Perusahaan Listrik Negara (PLN) menegaskan seluruh golongan pelanggan, baik yang mendapat subsidi maupun non-subsidi, tetap membayar dengan besaran tarif yang sama seperti bulan sebelumnya.
Kebijakan tarif listrik PLN ini berlandaskan Peraturan Menteri Energi dan Sumber Daya Mineral (ESDM) Nomor 7 Tahun 2025 yang menjadi acuan resmi dalam menentukan harga listrik.
Pemerintah sendiri secara rutin mengevaluasi tarif setiap tiga bulan sekali dengan mempertimbangkan sejumlah faktor ekonomi global maupun domestik, seperti kurs dolar AS, harga minyak mentah, inflasi, dan harga batu bara.
Pemerintah menegaskan, langkah menahan tarif listrik PLN pada periode September ini bertujuan menjaga stabilitas daya beli masyarakat.
Dengan beban biaya energi yang semakin tinggi, kebijakan tersebut dinilai penting agar konsumsi rumah tangga dan aktivitas usaha tidak terganggu.
Untuk golongan rumah tangga penerima subsidi, tarif masih tergolong ringan.
Pelanggan dengan daya 450 VA tetap dikenakan Rp415 per kWh, sementara daya 900 VA subsidi berada di angka Rp605 per kWh.
Sedangkan pelanggan non-subsidi juga tak mengalami perubahan.
Tarif listrik 900 VA dipatok Rp1.352 per kWh, sedangkan pelanggan dengan daya 1.300 VA dan 2.200 VA dikenakan Rp1.444,70 per kWh.
Bagi kalangan bisnis menengah dan besar, tarif juga dipastikan stabil.
Golongan dengan daya 6.600 VA hingga 200 kVA tetap Rp1.444,70 per kWh, sedangkan di atas 200 kVA sebesar Rp1.114,74 per kWh.
Sektor pemerintahan serta penerangan jalan umum (PJU) juga masih dikenakan tarif lama.
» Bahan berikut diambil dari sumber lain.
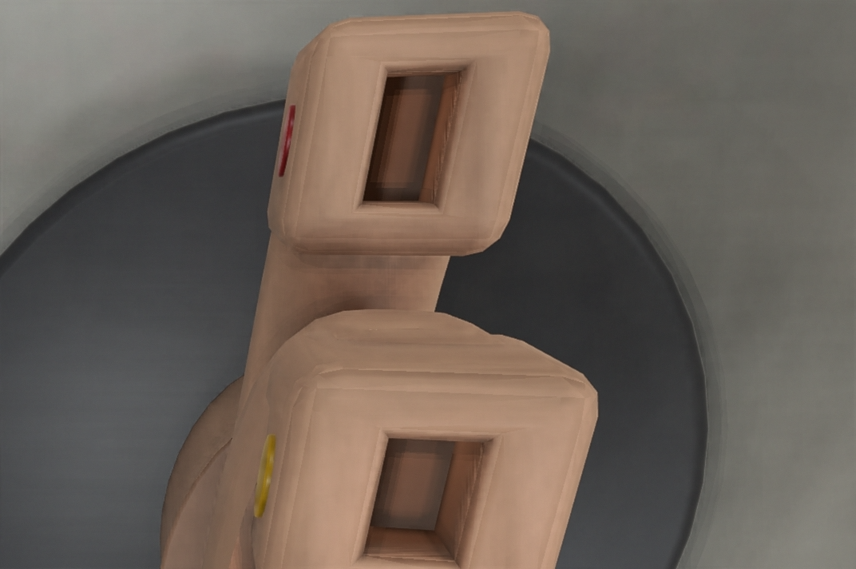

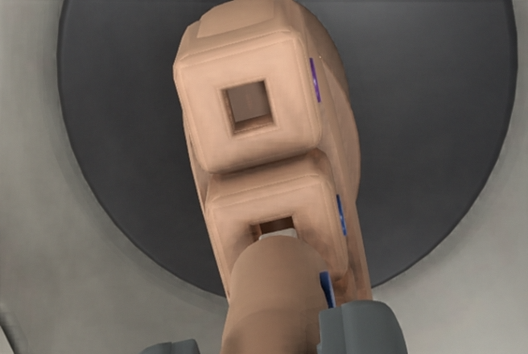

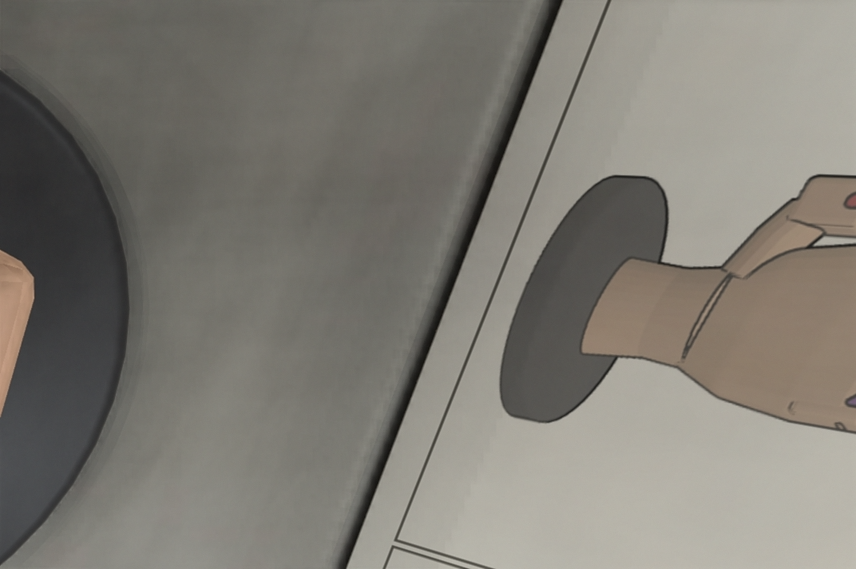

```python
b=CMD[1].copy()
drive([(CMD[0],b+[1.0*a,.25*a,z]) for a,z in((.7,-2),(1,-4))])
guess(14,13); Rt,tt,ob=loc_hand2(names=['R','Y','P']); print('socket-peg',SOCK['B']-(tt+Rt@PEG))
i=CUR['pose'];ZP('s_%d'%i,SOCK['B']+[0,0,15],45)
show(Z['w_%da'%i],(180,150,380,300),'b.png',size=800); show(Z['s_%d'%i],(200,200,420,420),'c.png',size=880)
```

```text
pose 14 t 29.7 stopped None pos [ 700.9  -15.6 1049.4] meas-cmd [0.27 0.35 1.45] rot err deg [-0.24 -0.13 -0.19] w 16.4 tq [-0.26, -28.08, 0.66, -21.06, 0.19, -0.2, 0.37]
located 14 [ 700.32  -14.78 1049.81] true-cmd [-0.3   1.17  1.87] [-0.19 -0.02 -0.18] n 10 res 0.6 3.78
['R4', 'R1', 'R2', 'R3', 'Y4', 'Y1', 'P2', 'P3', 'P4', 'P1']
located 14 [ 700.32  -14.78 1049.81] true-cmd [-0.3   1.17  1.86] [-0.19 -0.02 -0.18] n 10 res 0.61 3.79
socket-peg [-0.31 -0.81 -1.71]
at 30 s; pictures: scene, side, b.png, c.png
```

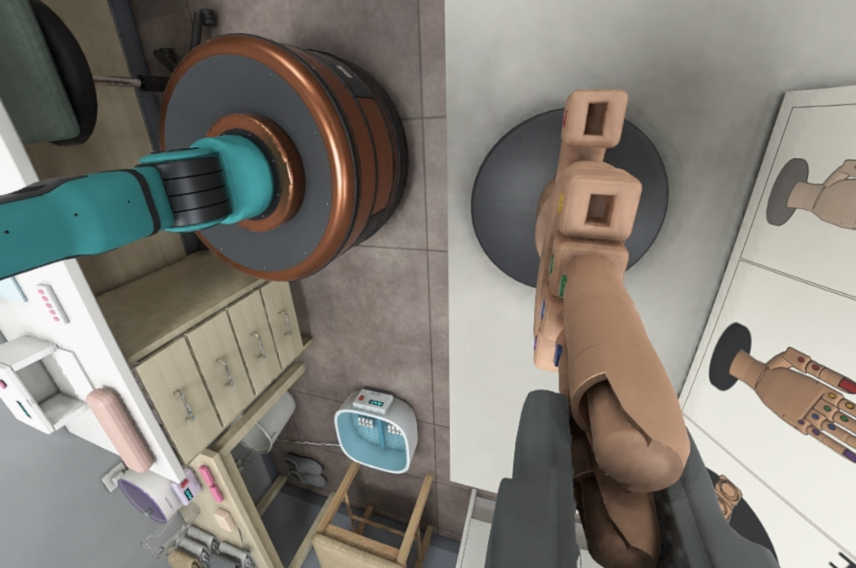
Untuk daya 6.600 VA hingga 200 kVA tetap Rp1.699,53 per kWh, sementara daya di atas 200 kVA Rp1.522,88 per kWh.
Meskipun tren harga energi global terus menekan anggaran, pemerintah menegaskan langkah ini diambil untuk melindungi masyarakat dari lonjakan biaya dan menjaga stabilitas ekonomi secara keseluruhan.
Rincian Tarif Listrik PLN 22–28 September 2025
Pelanggan Rumah Tangga Subsidi
- 450 VA Rp415 Tetap ringan, untuk pelanggan miskin dan rentan
- 900 VA Subsidi Rp605 Masih disubsidi pemerintah
Pelanggan Rumah Tangga Non-Subsidi
- Daya 900 VA – Tarif per kWh Rp1.352 – Tidak berubah
- Daya 1.300 VA & 2.200 VA – Tarig per kWh Rp1.444,70 – Stabil, sama seperti bulan sebelumnya
Golongan Bisnis
- Daya 6.600 VA s/d 200 kVA – Tarif per kWh Rp1.444,70 – Untuk bisnis menengah
- Daya >200 kVA – Tarif per kWh Rp1.114,74 – Untuk bisnis besar
Pemerintahan & Penerangan Jalan Umum (PJU)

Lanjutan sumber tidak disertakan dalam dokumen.